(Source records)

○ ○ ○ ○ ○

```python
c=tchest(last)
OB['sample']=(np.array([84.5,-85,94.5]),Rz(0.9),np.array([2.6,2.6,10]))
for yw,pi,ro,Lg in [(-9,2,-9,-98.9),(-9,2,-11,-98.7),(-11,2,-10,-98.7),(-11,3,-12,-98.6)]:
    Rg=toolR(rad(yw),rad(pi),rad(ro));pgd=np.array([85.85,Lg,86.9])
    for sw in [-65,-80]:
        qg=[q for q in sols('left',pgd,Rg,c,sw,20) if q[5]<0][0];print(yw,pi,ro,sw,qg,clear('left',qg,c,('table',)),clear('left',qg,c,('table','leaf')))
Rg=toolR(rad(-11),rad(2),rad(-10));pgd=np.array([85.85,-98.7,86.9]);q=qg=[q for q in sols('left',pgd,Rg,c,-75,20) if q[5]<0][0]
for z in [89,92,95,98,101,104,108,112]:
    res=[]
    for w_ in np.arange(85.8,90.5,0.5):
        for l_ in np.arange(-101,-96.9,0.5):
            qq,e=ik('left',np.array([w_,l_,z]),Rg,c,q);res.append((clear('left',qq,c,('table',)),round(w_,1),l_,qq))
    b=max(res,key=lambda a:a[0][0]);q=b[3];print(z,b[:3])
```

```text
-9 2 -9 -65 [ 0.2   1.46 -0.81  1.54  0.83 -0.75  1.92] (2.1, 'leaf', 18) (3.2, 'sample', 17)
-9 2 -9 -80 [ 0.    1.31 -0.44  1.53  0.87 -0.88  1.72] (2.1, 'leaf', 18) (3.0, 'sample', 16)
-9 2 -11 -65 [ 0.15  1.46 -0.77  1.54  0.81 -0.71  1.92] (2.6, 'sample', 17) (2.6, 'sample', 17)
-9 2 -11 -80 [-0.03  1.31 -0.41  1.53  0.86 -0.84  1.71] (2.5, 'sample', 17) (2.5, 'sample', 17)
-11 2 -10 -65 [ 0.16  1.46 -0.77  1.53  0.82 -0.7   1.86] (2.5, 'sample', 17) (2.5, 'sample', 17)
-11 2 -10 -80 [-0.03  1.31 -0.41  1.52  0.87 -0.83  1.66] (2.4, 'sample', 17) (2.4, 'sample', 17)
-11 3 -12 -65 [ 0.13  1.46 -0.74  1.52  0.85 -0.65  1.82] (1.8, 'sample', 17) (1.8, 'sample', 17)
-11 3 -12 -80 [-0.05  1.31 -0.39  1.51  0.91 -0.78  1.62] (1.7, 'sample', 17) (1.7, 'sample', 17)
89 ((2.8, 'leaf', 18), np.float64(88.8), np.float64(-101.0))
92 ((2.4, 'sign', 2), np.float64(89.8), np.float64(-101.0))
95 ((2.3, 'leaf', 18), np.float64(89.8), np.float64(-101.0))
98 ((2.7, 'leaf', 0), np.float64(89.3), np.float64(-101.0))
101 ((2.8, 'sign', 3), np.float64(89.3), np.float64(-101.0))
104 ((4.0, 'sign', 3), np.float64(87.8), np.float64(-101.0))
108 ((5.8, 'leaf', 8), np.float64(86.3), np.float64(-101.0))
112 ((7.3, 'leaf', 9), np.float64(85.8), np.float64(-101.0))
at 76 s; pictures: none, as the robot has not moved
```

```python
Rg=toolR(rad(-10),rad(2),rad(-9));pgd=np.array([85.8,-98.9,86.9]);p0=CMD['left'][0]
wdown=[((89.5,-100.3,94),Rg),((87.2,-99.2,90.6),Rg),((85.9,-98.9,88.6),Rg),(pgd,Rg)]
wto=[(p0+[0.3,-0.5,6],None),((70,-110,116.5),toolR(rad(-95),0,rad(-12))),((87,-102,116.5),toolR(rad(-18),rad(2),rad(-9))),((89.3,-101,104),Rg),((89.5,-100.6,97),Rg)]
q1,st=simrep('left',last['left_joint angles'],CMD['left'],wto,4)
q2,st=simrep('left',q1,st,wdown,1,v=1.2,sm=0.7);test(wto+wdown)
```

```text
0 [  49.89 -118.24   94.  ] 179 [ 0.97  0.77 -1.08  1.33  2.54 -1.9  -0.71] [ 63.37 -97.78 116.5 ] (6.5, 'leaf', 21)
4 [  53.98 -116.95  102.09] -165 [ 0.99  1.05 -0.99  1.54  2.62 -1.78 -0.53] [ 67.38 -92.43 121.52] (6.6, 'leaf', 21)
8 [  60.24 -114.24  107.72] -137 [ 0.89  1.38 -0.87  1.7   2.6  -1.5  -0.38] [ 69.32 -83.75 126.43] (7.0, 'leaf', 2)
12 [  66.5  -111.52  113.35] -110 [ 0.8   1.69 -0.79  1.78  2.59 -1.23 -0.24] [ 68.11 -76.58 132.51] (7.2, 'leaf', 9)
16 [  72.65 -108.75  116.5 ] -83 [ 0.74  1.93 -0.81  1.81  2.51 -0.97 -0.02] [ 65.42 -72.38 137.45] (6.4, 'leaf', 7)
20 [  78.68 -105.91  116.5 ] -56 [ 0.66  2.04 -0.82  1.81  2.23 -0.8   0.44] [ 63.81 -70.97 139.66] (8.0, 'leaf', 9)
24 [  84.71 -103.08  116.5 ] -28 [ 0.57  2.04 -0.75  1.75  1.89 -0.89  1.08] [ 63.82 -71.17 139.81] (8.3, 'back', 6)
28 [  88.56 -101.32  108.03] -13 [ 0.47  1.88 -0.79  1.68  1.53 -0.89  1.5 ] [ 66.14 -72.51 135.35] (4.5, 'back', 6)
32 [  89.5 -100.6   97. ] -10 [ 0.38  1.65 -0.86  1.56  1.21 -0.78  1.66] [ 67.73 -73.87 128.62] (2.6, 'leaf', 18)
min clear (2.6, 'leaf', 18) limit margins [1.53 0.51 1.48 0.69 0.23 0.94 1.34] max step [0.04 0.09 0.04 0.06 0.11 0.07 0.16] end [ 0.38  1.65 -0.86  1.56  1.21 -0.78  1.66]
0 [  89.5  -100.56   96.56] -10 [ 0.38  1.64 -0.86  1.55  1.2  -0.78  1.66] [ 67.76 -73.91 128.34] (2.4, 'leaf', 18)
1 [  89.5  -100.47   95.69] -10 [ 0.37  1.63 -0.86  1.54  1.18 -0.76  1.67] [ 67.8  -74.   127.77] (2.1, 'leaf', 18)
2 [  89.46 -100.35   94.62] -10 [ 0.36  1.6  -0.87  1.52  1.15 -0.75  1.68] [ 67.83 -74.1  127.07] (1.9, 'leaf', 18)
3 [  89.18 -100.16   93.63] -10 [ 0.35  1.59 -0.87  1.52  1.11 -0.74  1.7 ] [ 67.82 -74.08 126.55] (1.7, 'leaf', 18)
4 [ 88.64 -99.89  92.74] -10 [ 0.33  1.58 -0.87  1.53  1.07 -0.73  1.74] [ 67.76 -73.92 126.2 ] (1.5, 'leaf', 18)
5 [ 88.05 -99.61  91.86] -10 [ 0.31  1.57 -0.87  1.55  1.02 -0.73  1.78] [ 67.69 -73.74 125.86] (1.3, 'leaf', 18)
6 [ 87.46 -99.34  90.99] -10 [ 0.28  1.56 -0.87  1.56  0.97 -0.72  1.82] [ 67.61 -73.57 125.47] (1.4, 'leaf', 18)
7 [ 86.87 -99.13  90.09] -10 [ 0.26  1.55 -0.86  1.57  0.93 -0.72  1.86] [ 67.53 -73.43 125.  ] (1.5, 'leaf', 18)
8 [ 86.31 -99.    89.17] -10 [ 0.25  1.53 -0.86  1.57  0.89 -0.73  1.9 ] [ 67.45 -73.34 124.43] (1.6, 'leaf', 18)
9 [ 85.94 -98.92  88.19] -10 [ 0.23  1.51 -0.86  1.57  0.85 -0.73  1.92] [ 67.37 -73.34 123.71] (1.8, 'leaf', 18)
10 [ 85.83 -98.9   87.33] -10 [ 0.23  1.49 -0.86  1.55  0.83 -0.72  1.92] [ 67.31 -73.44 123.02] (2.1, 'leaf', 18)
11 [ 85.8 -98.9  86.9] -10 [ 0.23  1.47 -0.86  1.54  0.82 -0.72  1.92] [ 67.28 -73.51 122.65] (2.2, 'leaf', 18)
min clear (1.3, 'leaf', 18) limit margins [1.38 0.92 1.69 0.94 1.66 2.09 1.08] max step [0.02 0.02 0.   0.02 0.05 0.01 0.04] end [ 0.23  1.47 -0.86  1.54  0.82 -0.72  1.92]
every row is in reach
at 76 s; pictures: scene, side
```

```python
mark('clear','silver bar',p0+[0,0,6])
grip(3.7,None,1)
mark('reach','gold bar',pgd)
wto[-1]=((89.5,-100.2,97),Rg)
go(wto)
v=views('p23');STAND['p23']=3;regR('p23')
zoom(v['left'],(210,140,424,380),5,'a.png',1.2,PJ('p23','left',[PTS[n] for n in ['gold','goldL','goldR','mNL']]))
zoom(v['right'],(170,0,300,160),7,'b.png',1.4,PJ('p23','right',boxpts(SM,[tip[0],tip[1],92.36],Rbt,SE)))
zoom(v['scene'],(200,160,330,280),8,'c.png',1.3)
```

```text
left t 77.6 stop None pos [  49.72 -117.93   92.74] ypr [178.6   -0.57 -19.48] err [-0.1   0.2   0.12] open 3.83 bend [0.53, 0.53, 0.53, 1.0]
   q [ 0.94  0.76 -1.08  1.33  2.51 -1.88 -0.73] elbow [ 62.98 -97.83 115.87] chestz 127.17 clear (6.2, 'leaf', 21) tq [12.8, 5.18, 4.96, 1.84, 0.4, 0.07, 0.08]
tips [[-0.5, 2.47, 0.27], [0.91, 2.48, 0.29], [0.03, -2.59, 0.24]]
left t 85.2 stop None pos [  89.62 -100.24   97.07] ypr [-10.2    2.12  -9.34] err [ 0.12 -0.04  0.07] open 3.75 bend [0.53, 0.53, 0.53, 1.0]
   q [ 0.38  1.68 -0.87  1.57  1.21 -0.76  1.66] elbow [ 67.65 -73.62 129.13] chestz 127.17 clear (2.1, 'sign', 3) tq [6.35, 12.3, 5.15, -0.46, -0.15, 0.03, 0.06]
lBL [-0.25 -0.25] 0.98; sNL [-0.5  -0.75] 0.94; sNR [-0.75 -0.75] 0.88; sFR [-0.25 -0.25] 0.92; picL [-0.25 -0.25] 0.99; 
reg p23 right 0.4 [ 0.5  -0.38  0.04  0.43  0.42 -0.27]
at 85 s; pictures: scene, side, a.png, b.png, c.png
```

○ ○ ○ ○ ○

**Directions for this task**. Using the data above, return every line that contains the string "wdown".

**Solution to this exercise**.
wdown=[((89.5,-100.3,94),Rg),((87.2,-99.2,90.6),Rg),((85.9,-98.9,88.6),Rg),(pgd,Rg)]
q2,st=simrep('left',q1,st,wdown,1,v=1.2,sm=0.7);test(wto+wdown)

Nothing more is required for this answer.